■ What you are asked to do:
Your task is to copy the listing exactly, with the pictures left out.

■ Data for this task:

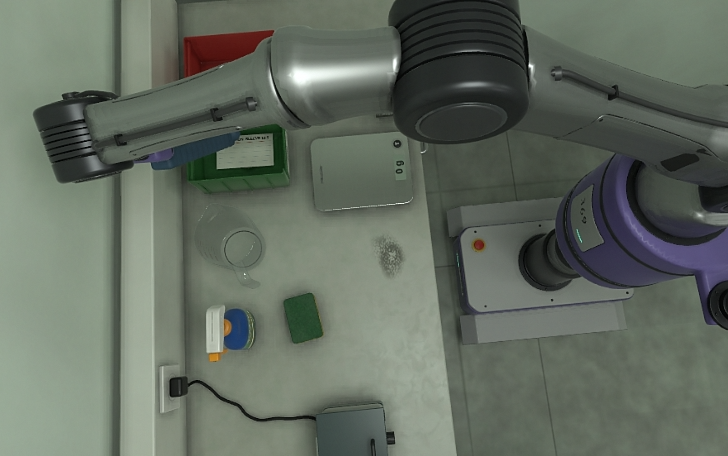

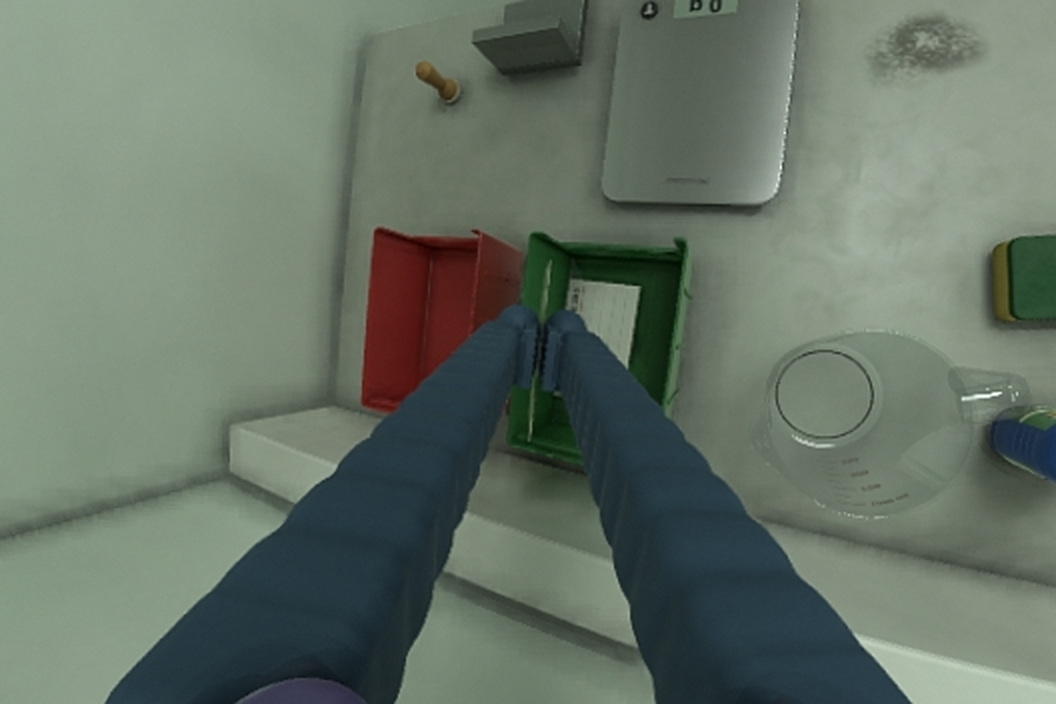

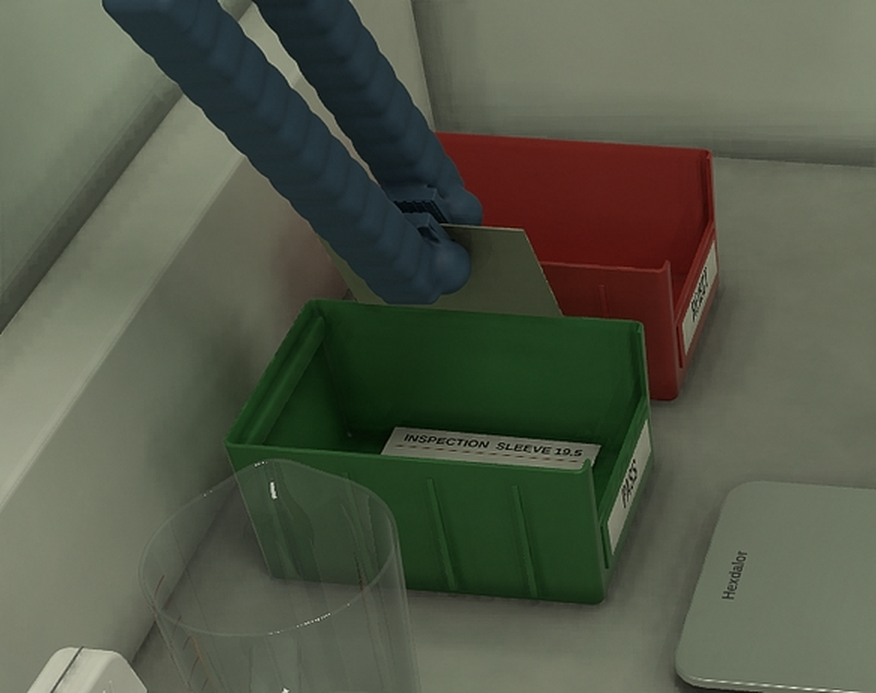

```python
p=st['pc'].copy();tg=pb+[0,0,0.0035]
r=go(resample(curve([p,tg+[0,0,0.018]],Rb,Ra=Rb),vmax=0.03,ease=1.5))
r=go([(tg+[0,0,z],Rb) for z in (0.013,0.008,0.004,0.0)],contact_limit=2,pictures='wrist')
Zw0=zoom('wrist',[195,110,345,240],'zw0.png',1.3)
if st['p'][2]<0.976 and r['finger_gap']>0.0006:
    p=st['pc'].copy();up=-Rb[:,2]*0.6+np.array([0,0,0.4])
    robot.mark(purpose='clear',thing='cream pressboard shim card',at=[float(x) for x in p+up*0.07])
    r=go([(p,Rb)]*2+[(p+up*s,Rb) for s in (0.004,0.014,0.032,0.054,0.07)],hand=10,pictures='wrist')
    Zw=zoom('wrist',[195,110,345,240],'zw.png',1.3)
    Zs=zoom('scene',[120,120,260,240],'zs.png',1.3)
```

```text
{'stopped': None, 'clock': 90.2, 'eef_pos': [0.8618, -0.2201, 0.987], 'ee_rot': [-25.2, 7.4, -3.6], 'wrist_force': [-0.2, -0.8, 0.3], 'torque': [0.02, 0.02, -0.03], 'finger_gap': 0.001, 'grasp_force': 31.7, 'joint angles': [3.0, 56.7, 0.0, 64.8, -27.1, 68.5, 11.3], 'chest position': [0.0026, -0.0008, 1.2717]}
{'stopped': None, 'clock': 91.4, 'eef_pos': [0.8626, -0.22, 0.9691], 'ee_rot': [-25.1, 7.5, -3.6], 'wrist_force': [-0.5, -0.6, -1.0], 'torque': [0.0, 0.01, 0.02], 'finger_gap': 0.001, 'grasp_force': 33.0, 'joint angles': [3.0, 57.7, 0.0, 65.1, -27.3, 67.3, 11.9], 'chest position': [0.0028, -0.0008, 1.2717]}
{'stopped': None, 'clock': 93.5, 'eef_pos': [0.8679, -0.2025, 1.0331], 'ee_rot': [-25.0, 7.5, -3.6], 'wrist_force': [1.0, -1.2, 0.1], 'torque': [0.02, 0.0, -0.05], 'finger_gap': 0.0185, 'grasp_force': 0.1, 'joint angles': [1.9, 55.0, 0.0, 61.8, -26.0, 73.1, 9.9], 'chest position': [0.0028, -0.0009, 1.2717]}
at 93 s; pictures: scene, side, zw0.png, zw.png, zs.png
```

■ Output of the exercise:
```python
p=st['pc'].copy();tg=pb+[0,0,0.0035]
r=go(resample(curve([p,tg+[0,0,0.018]],Rb,Ra=Rb),vmax=0.03,ease=1.5))
r=go([(tg+[0,0,z],Rb) for z in (0.013,0.008,0.004,0.0)],contact_limit=2,pictures='wrist')
Zw0=zoom('wrist',[195,110,345,240],'zw0.png',1.3)
if st['p'][2]<0.976 and r['finger_gap']>0.0006:
    p=st['pc'].copy();up=-Rb[:,2]*0.6+np.array([0,0,0.4])
    robot.mark(purpose='clear',thing='cream pressboard shim card',at=[float(x) for x in p+up*0.07])
    r=go([(p,Rb)]*2+[(p+up*s,Rb) for s in (0.004,0.014,0.032,0.054,0.07)],hand=10,pictures='wrist')
    Zw=zoom('wrist',[195,110,345,240],'zw.png',1.3)
    Zs=zoom('scene',[120,120,260,240],'zs.png',1.3)
```

```text
{'stopped': None, 'clock': 90.2, 'eef_pos': [0.8618, -0.2201, 0.987], 'ee_rot': [-25.2, 7.4, -3.6], 'wrist_force': [-0.2, -0.8, 0.3], 'torque': [0.02, 0.02, -0.03], 'finger_gap': 0.001, 'grasp_force': 31.7, 'joint angles': [3.0, 56.7, 0.0, 64.8, -27.1, 68.5, 11.3], 'chest position': [0.0026, -0.0008, 1.2717]}
{'stopped': None, 'clock': 91.4, 'eef_pos': [0.8626, -0.22, 0.9691], 'ee_rot': [-25.1, 7.5, -3.6], 'wrist_force': [-0.5, -0.6, -1.0], 'torque': [0.0, 0.01, 0.02], 'finger_gap': 0.001, 'grasp_force': 33.0, 'joint angles': [3.0, 57.7, 0.0, 65.1, -27.3, 67.3, 11.9], 'chest position': [0.0028, -0.0008, 1.2717]}
{'stopped': None, 'clock': 93.5, 'eef_pos': [0.8679, -0.2025, 1.0331], 'ee_rot': [-25.0, 7.5, -3.6], 'wrist_force': [1.0, -1.2, 0.1], 'torque': [0.02, 0.0, -0.05], 'finger_gap': 0.0185, 'grasp_force': 0.1, 'joint angles': [1.9, 55.0, 0.0, 61.8, -26.0, 73.1, 9.9], 'chest position': [0.0028, -0.0009, 1.2717]}
at 93 s; pictures: scene, side, zw0.png, zw.png, zs.png
```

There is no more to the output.